Strong vs Weak Ion exchange
- To elute from strong ion exchanger you need to replace the analyte with large amounts of salt with the same charge
- To elute from a weak ion exchanger you can alter the pH, then the analytes are no longer bound. The charge of the ion exchanger alters rather than the analyte
What are stationary and mobile phases in High Pressue Liquid Chromatography?
- Stationary phases are many! Usually silica based with or without functional groups
- Mobile phases are usually a buffer and a solvent
Also UPLC – Ultra pressure (performance) liquid chromatography
What are features of the solvent in HPLC?

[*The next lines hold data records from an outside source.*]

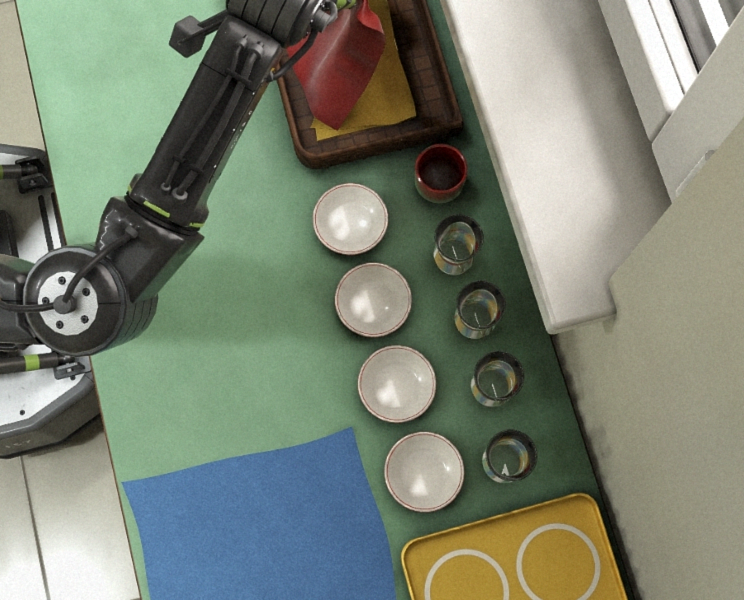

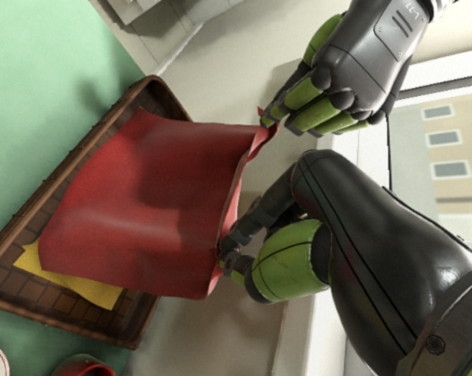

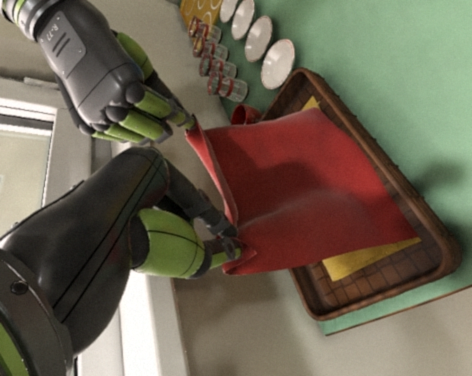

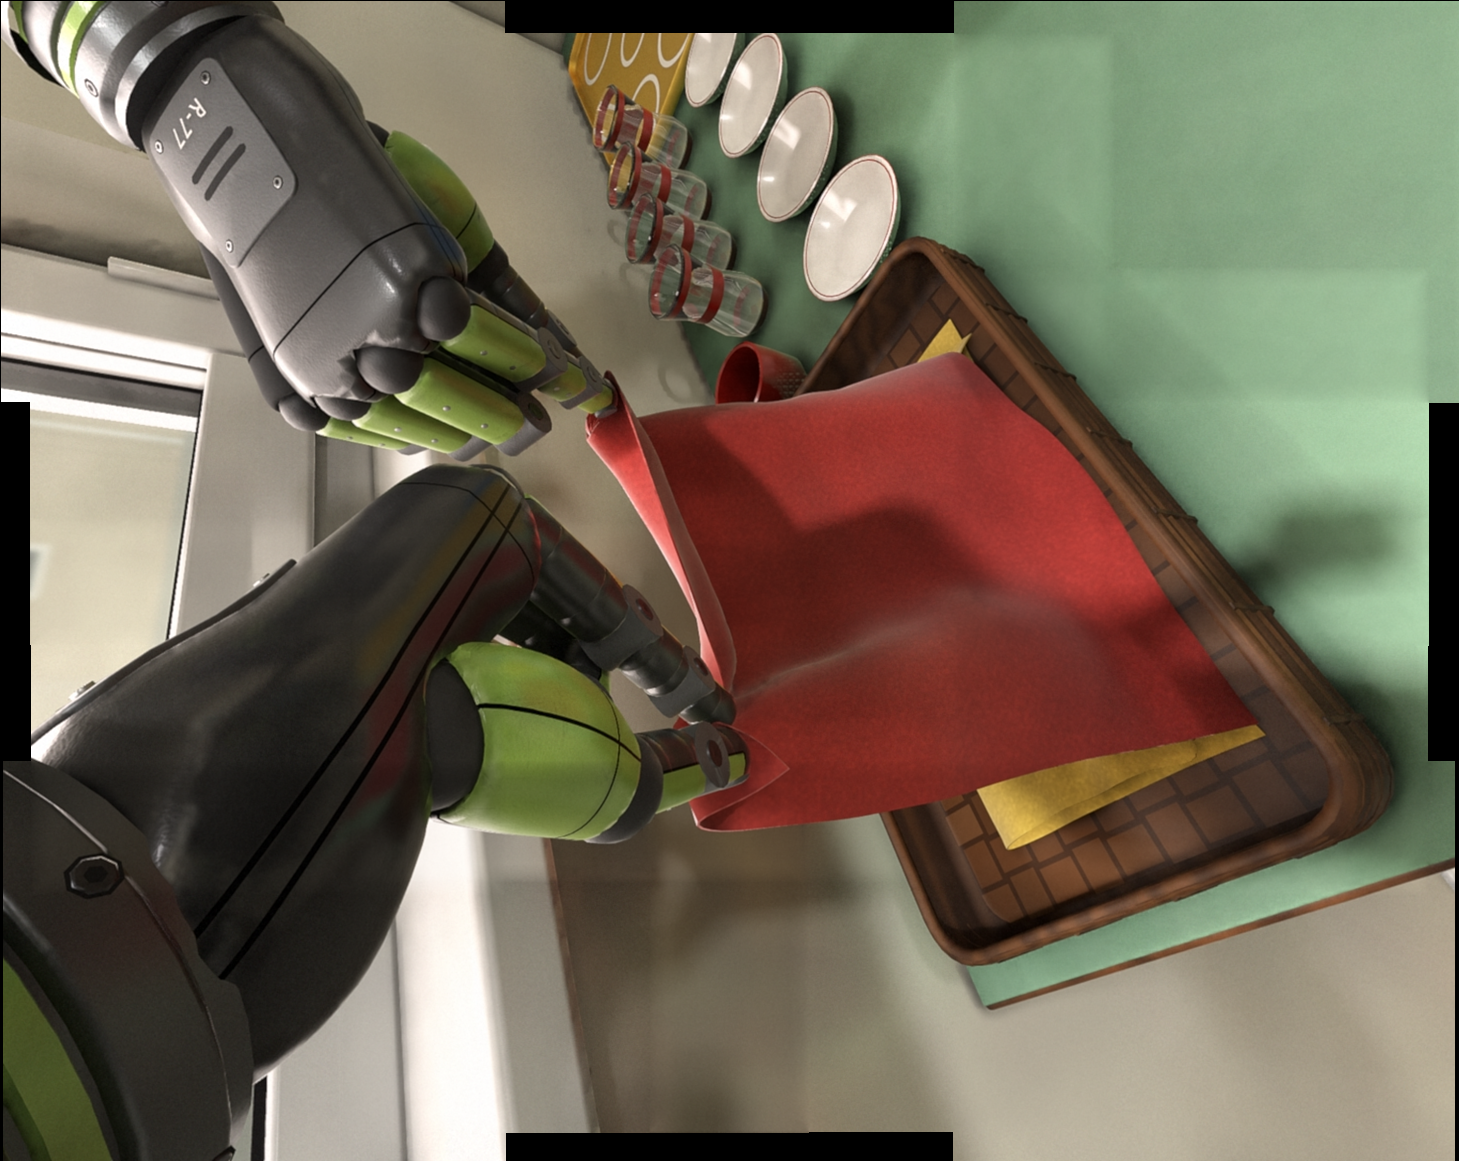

- Often have one aqueous and one organic
- Can have single mixed solvenet
- Can use isocratic or gradient elution
- Can have additive in depending on the application: buffer, salts and ion pain reagent (chromatography on a hydrophobic pair exchange. Make a bridge between analyte and stationary phase)
- For MS there Adduct promotion and acids – prevent analyte colonisation
What a features of the pump in HPLC?
If more than one pump is used, each with a different solvent, mixing of solvents can be achieved
What features of the HPLC columns?
- Usually stainless steel (high pressure <300 bar, ultra pressure <800 bar)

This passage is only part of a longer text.